Home New Orleans Press Releases 2011 Gonzales Woman Sentenced for Fraud

Gonzales Woman Sentenced for Fraud

U.S. Attorney’s Office June 23, 2011
  • Middle District of Louisiana (225) 389-0443

BATON ROUGE, LA—United States Attorney Donald J. Cazayoux, Jr., announced that U.S. District Judge Frank J. Polozola sentenced Veronica Ann Lewis Green, 43, of Gonzales, Louisiana, to thirty months in prison, restitution of $1,128,308, and two years’ supervised release after imprisonment. Judge Polozola ordered GREEN to pay restitution to Medicare, Blue Cross, and the Social Security Administration.

GREEN pled guilty on February 23, 2011, to one count of health care fraud and one count of fraud on the Social Security Administration. From April 2006 through August 2009, GREEN submitted false and fraudulent claims to Medicare. The false claims led to Medicare and Blue Cross of Louisiana issuing payments to GREEN’s medical supply business. GREEN owned and operated AYS Medical Supplies, which was located in Gonzales, Louisiana. GREEN defrauded Medicare by submitting claims for durable medical equipment which was neither medically necessary nor actually provided to Medicare beneficiaries.

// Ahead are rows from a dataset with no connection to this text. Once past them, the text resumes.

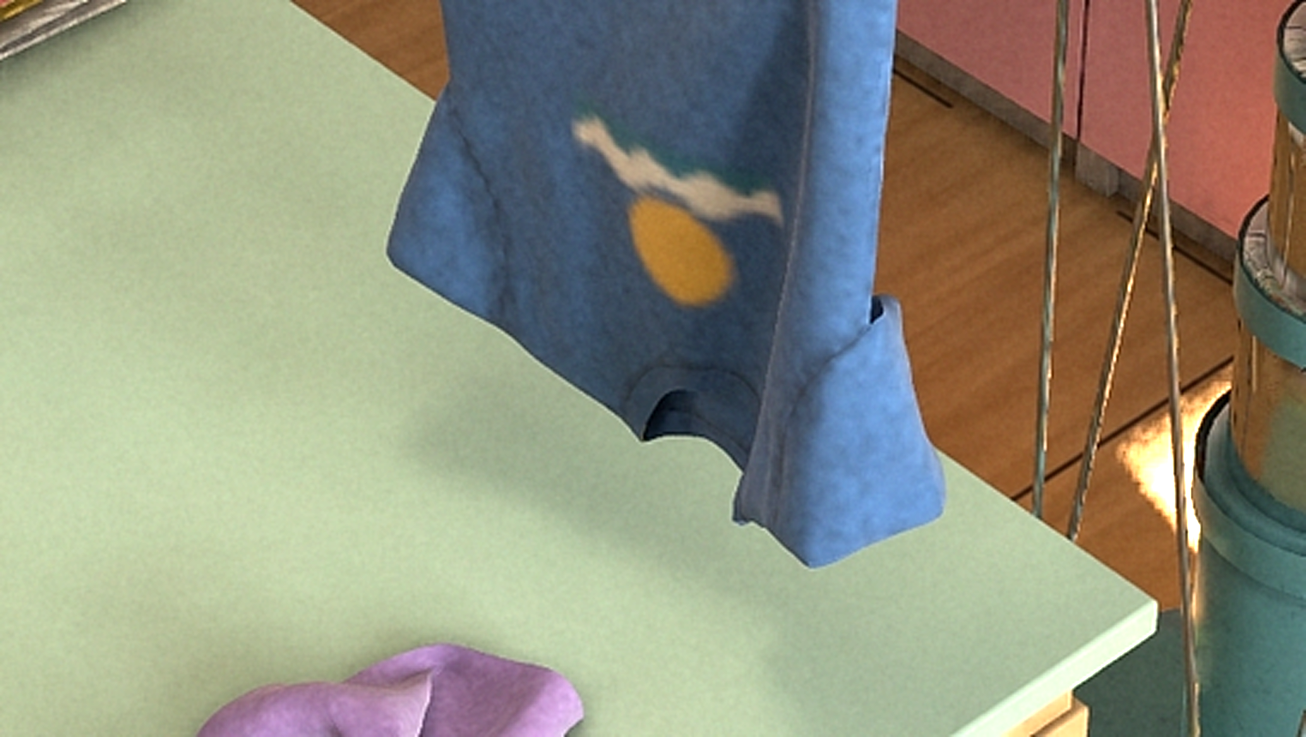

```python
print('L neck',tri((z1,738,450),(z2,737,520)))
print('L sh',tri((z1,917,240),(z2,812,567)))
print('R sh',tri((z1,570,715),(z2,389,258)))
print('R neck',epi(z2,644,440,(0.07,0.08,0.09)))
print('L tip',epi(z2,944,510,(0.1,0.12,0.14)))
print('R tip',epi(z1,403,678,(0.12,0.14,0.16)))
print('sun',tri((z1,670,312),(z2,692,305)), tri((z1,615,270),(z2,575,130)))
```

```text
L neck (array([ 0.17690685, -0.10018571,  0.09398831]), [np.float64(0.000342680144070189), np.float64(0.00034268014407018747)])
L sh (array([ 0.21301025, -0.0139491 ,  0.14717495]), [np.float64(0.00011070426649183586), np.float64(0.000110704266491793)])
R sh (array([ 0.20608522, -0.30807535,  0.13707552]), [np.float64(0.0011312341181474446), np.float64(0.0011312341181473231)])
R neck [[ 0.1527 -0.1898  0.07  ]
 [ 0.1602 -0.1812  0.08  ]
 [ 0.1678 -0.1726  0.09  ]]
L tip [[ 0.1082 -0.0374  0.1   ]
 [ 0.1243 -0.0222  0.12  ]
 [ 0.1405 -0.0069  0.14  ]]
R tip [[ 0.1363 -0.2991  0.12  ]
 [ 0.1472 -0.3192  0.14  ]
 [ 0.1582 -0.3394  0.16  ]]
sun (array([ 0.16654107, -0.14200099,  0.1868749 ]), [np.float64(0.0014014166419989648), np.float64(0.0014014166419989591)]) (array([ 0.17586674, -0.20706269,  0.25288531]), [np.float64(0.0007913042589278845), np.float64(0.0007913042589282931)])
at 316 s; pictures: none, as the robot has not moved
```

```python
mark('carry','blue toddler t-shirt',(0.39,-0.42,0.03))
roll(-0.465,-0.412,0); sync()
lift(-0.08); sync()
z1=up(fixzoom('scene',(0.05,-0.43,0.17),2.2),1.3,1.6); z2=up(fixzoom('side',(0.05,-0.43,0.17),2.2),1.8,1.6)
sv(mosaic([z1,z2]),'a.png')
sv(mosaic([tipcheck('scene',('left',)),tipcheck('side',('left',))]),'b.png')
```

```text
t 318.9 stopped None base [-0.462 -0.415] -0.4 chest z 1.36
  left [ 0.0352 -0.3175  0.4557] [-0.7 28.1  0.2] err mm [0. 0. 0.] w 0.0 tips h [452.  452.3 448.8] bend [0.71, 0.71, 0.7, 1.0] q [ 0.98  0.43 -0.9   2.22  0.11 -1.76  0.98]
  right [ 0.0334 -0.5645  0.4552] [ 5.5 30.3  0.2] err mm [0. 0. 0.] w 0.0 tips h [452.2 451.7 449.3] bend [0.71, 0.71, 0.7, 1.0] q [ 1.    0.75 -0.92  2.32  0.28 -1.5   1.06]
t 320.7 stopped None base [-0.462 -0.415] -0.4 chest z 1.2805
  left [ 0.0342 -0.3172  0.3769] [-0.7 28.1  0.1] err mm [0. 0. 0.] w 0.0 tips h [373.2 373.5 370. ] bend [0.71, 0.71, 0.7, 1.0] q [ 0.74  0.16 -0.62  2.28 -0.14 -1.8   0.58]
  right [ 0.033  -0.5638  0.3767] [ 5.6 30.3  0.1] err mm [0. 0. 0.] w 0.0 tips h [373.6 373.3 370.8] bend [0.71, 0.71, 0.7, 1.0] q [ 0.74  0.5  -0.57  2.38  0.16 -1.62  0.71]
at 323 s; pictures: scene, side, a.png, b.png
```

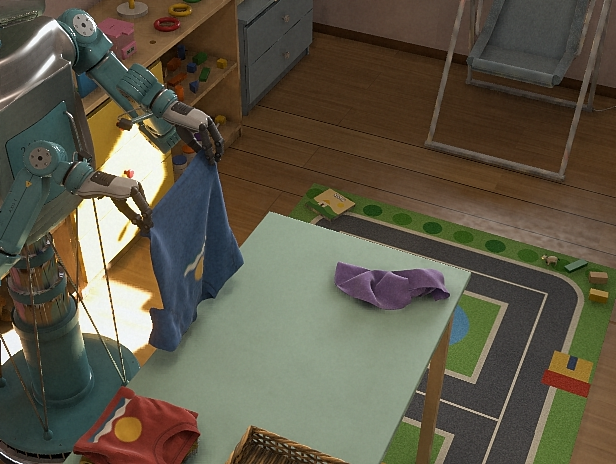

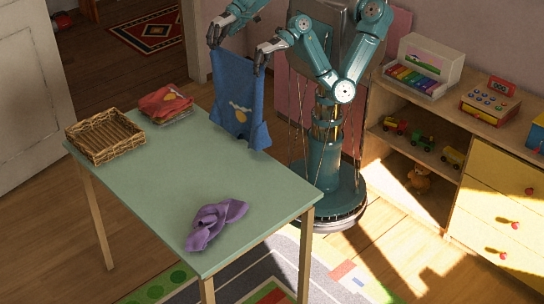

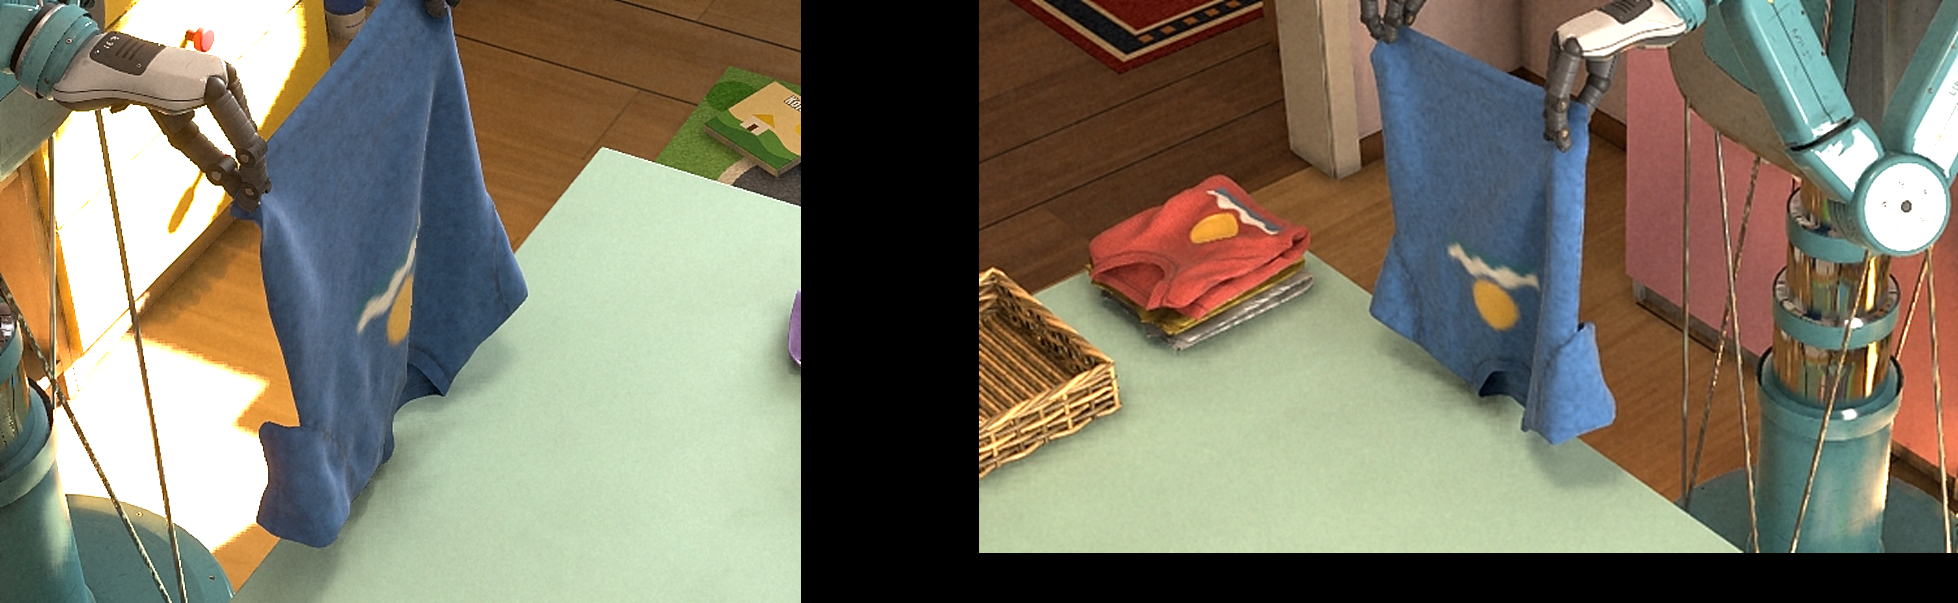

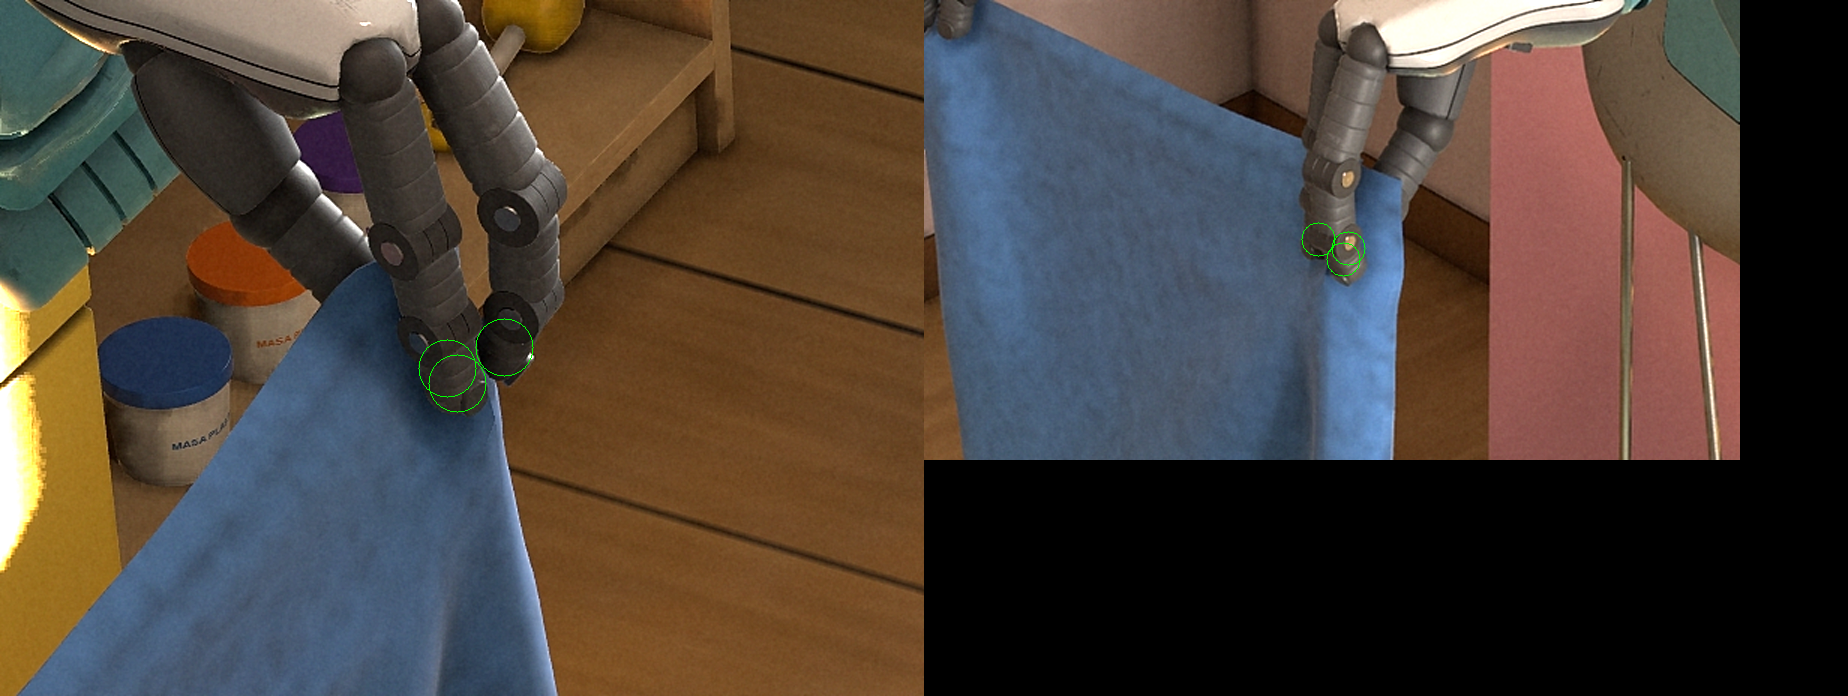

In the course of investigating the false claims to Medicare and Blue Cross, investigators also discovered that GREEN submitted false information to the Social Security Administration for the purpose of obtaining disability benefits for herself and her family.

Judge Polozola sentenced GREEN to repay $969,127 to Medicare and $654 to Blue Cross. GREEN was also ordered to repay $152,627 to the Social Security Administration.

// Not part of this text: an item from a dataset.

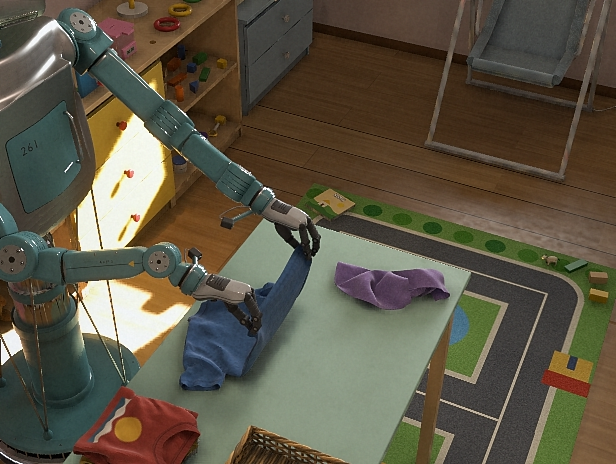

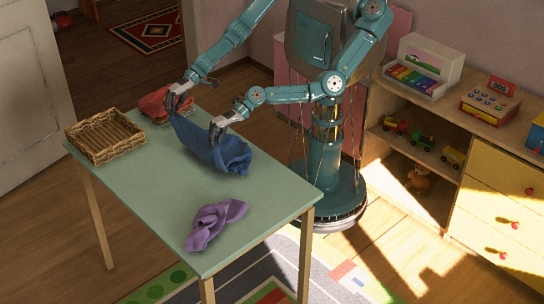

The investigation of GREEN was conducted by the Medicare Strike Force, which is comprised of Special Agents of the United States Department of Health and Human Services, Office of Inspector General, the FBI, and the Louisiana Department of Justice, Medicaid Fraud Control Unit. The investigation was also assisted by AdvanceMed, the Medicare Program Integrity Contractor. The case was prosecuted by Assistant United States Attorney Rene Salomon.

The joint DOJ-HHS Medicare Fraud Strike Force is a multi-agency team of federal, state and local investigators designed to combat Medicare fraud through the use of Medicare data analysis techniques and an increased focus on community policing.

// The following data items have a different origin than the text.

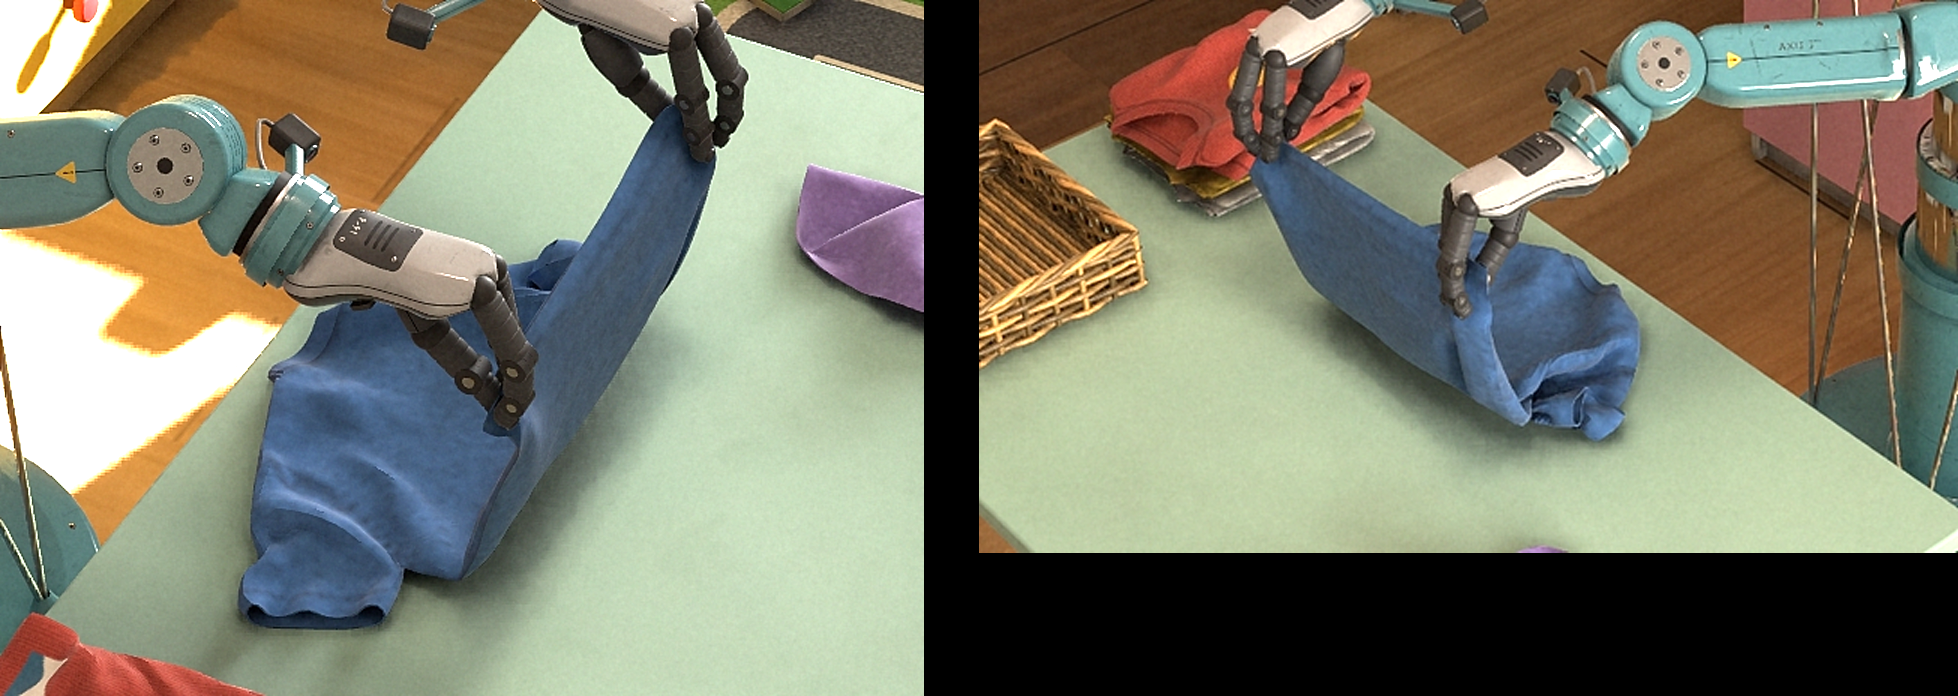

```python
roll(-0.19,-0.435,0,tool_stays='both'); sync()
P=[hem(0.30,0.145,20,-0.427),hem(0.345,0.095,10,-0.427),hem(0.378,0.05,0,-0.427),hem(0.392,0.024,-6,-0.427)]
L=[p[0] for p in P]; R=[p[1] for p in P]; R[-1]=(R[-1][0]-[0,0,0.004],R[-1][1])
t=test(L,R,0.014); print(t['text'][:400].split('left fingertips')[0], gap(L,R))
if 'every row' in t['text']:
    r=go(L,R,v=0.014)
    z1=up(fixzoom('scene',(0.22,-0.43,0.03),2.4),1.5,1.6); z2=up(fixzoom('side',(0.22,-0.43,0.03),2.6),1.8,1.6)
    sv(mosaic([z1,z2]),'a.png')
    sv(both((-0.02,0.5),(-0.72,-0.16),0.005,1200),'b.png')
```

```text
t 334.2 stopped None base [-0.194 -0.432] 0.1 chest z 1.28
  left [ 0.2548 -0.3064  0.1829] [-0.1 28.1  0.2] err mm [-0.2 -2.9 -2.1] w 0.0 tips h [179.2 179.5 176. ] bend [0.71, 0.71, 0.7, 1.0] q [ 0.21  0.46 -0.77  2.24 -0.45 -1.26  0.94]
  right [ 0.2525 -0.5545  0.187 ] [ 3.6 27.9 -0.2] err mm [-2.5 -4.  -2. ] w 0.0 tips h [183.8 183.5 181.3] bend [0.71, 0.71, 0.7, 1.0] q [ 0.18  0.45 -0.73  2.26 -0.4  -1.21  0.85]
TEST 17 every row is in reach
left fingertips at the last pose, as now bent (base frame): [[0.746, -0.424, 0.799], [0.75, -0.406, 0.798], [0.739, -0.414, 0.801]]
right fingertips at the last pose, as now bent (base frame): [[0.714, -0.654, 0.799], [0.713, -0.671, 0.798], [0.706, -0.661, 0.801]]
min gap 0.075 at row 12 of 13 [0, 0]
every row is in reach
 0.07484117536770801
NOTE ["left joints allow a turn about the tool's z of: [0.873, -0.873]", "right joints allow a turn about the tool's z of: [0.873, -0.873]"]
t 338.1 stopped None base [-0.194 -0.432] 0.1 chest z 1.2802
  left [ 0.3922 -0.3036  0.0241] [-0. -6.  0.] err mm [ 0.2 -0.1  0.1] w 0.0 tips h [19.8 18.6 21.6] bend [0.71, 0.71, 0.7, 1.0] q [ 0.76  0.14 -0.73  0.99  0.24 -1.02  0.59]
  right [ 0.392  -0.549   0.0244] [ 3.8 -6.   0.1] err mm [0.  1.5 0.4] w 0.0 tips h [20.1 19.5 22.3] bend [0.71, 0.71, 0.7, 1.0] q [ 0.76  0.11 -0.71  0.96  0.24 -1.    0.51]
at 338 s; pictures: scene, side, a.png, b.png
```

U.S. Attorney Donald J. Cazayoux, Jr. stated: “We will continue to work with our federal, state, and private sector partners to eliminate this type of fraud that diverts monies from those in need of health care. This sentence sends a message to those who commit healthcare fraud that they will be found and held accountable for their misconduct.”

FBI Special Agent in Charge David W. Welker, New Orleans Division, stated: “As we have noted in the past, Medicare fraud drives up the cost of health care which impacts us all, especially our most vulnerable citizens. The sentence handed down to Ms. Green demonstrates the significance of the crime and highlights the positive results of collaborative health care fraud enforcement in Louisiana.”

Louisiana Attorney General Buddy Caldwell stated: “Teamwork between federal, state, and local agencies is essential in the fight against health care fraud – a crime that costs us all. I want to assure you that the Attorney General’s Medicaid Fraud Control Unit will continue to work with our law enforcement partners to bring to justice those who falsely believe they can steal taxpayer dollars from our Medicaid and Medicare programs.”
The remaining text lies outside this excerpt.